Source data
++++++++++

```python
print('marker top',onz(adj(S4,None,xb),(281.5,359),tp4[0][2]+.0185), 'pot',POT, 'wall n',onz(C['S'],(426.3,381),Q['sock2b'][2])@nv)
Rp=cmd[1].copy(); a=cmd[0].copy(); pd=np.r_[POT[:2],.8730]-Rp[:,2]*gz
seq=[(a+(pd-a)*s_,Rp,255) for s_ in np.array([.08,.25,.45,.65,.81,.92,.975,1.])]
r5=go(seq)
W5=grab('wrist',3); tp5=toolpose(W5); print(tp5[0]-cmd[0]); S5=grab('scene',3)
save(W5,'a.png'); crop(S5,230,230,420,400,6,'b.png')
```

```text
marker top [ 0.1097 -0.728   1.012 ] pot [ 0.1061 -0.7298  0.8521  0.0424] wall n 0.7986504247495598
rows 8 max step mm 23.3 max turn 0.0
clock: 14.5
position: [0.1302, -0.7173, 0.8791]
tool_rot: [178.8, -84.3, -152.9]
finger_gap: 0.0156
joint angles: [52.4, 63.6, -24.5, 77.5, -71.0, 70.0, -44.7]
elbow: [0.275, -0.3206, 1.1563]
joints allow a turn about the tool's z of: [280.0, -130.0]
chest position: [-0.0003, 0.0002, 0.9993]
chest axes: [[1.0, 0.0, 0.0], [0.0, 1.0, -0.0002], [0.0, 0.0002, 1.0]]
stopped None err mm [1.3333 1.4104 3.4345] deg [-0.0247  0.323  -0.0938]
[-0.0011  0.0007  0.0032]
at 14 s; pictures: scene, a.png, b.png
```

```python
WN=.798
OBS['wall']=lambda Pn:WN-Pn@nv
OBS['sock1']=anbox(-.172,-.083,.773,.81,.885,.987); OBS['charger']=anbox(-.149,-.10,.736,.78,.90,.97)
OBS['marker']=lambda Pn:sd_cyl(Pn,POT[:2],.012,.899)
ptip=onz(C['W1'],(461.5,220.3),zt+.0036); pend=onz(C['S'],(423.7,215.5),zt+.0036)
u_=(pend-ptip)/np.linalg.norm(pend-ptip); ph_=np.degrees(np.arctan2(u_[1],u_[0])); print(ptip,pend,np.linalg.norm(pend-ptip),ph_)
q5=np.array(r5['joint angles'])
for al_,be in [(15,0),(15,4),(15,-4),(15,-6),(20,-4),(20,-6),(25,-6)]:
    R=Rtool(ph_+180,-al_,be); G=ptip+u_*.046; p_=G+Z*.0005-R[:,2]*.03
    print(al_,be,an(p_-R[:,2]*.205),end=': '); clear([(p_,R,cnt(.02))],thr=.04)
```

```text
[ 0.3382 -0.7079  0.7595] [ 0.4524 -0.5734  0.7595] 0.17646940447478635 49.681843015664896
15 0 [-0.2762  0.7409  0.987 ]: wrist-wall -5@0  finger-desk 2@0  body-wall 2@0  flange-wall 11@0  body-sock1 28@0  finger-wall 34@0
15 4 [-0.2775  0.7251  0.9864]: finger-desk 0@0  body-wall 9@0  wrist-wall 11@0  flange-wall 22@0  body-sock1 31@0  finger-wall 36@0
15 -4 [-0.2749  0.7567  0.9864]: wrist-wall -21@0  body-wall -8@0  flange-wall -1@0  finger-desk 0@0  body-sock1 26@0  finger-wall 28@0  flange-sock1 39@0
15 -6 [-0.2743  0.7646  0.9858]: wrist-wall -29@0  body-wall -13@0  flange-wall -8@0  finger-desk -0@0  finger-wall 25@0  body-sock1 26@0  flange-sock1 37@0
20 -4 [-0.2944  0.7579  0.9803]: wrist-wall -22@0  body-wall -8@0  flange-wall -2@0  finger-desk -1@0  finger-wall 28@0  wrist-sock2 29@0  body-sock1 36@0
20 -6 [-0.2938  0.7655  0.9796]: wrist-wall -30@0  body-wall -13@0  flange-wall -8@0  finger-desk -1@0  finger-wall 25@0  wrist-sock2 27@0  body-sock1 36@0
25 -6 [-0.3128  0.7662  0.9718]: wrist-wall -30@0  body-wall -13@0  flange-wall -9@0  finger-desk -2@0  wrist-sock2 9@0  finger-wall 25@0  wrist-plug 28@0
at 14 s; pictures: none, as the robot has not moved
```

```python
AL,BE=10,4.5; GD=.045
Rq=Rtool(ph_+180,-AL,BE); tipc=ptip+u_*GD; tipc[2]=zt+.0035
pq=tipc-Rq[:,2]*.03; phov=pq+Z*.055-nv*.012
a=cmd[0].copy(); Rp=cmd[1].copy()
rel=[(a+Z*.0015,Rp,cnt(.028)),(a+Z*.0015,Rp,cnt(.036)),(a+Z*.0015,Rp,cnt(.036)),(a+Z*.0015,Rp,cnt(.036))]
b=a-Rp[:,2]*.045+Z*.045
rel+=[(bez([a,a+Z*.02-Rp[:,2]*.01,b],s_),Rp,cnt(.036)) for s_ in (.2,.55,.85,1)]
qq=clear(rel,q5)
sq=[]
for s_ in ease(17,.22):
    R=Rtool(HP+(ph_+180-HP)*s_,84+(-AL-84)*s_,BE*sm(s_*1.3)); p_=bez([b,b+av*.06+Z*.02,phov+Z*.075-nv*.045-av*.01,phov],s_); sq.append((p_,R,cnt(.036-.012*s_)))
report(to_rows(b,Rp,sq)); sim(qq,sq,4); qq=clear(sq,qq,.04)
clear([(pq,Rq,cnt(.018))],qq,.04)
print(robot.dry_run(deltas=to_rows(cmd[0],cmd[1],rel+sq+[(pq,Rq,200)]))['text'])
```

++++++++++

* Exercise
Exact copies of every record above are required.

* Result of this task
```python
print('marker top',onz(adj(S4,None,xb),(281.5,359),tp4[0][2]+.0185), 'pot',POT, 'wall n',onz(C['S'],(426.3,381),Q['sock2b'][2])@nv)
Rp=cmd[1].copy(); a=cmd[0].copy(); pd=np.r_[POT[:2],.8730]-Rp[:,2]*gz
seq=[(a+(pd-a)*s_,Rp,255) for s_ in np.array([.08,.25,.45,.65,.81,.92,.975,1.])]
r5=go(seq)
W5=grab('wrist',3); tp5=toolpose(W5); print(tp5[0]-cmd[0]); S5=grab('scene',3)
save(W5,'a.png'); crop(S5,230,230,420,400,6,'b.png')
```

```text
marker top [ 0.1097 -0.728   1.012 ] pot [ 0.1061 -0.7298  0.8521  0.0424] wall n 0.7986504247495598
rows 8 max step mm 23.3 max turn 0.0
clock: 14.5
position: [0.1302, -0.7173, 0.8791]
tool_rot: [178.8, -84.3, -152.9]
finger_gap: 0.0156
joint angles: [52.4, 63.6, -24.5, 77.5, -71.0, 70.0, -44.7]
elbow: [0.275, -0.3206, 1.1563]
joints allow a turn about the tool's z of: [280.0, -130.0]
chest position: [-0.0003, 0.0002, 0.9993]
chest axes: [[1.0, 0.0, 0.0], [0.0, 1.0, -0.0002], [0.0, 0.0002, 1.0]]
stopped None err mm [1.3333 1.4104 3.4345] deg [-0.0247  0.323  -0.0938]
[-0.0011  0.0007  0.0032]
at 14 s; pictures: scene, a.png, b.png
```

```python
WN=.798
OBS['wall']=lambda Pn:WN-Pn@nv
OBS['sock1']=anbox(-.172,-.083,.773,.81,.885,.987); OBS['charger']=anbox(-.149,-.10,.736,.78,.90,.97)
OBS['marker']=lambda Pn:sd_cyl(Pn,POT[:2],.012,.899)
ptip=onz(C['W1'],(461.5,220.3),zt+.0036); pend=onz(C['S'],(423.7,215.5),zt+.0036)
u_=(pend-ptip)/np.linalg.norm(pend-ptip); ph_=np.degrees(np.arctan2(u_[1],u_[0])); print(ptip,pend,np.linalg.norm(pend-ptip),ph_)
q5=np.array(r5['joint angles'])
for al_,be in [(15,0),(15,4),(15,-4),(15,-6),(20,-4),(20,-6),(25,-6)]:
    R=Rtool(ph_+180,-al_,be); G=ptip+u_*.046; p_=G+Z*.0005-R[:,2]*.03
    print(al_,be,an(p_-R[:,2]*.205),end=': '); clear([(p_,R,cnt(.02))],thr=.04)
```

```text
[ 0.3382 -0.7079  0.7595] [ 0.4524 -0.5734  0.7595] 0.17646940447478635 49.681843015664896
15 0 [-0.2762  0.7409  0.987 ]: wrist-wall -5@0  finger-desk 2@0  body-wall 2@0  flange-wall 11@0  body-sock1 28@0  finger-wall 34@0
15 4 [-0.2775  0.7251  0.9864]: finger-desk 0@0  body-wall 9@0  wrist-wall 11@0  flange-wall 22@0  body-sock1 31@0  finger-wall 36@0
15 -4 [-0.2749  0.7567  0.9864]: wrist-wall -21@0  body-wall -8@0  flange-wall -1@0  finger-desk 0@0  body-sock1 26@0  finger-wall 28@0  flange-sock1 39@0
15 -6 [-0.2743  0.7646  0.9858]: wrist-wall -29@0  body-wall -13@0  flange-wall -8@0  finger-desk -0@0  finger-wall 25@0  body-sock1 26@0  flange-sock1 37@0
20 -4 [-0.2944  0.7579  0.9803]: wrist-wall -22@0  body-wall -8@0  flange-wall -2@0  finger-desk -1@0  finger-wall 28@0  wrist-sock2 29@0  body-sock1 36@0
20 -6 [-0.2938  0.7655  0.9796]: wrist-wall -30@0  body-wall -13@0  flange-wall -8@0  finger-desk -1@0  finger-wall 25@0  wrist-sock2 27@0  body-sock1 36@0
25 -6 [-0.3128  0.7662  0.9718]: wrist-wall -30@0  body-wall -13@0  flange-wall -9@0  finger-desk -2@0  wrist-sock2 9@0  finger-wall 25@0  wrist-plug 28@0
at 14 s; pictures: none, as the robot has not moved
```

```python
AL,BE=10,4.5; GD=.045
Rq=Rtool(ph_+180,-AL,BE); tipc=ptip+u_*GD; tipc[2]=zt+.0035
pq=tipc-Rq[:,2]*.03; phov=pq+Z*.055-nv*.012
a=cmd[0].copy(); Rp=cmd[1].copy()
rel=[(a+Z*.0015,Rp,cnt(.028)),(a+Z*.0015,Rp,cnt(.036)),(a+Z*.0015,Rp,cnt(.036)),(a+Z*.0015,Rp,cnt(.036))]
b=a-Rp[:,2]*.045+Z*.045
rel+=[(bez([a,a+Z*.02-Rp[:,2]*.01,b],s_),Rp,cnt(.036)) for s_ in (.2,.55,.85,1)]
qq=clear(rel,q5)
sq=[]
for s_ in ease(17,.22):
    R=Rtool(HP+(ph_+180-HP)*s_,84+(-AL-84)*s_,BE*sm(s_*1.3)); p_=bez([b,b+av*.06+Z*.02,phov+Z*.075-nv*.045-av*.01,phov],s_); sq.append((p_,R,cnt(.036-.012*s_)))
report(to_rows(b,Rp,sq)); sim(qq,sq,4); qq=clear(sq,qq,.04)
clear([(pq,Rq,cnt(.018))],qq,.04)
print(robot.dry_run(deltas=to_rows(cmd[0],cmd[1],rel+sq+[(pq,Rq,200)]))['text'])
```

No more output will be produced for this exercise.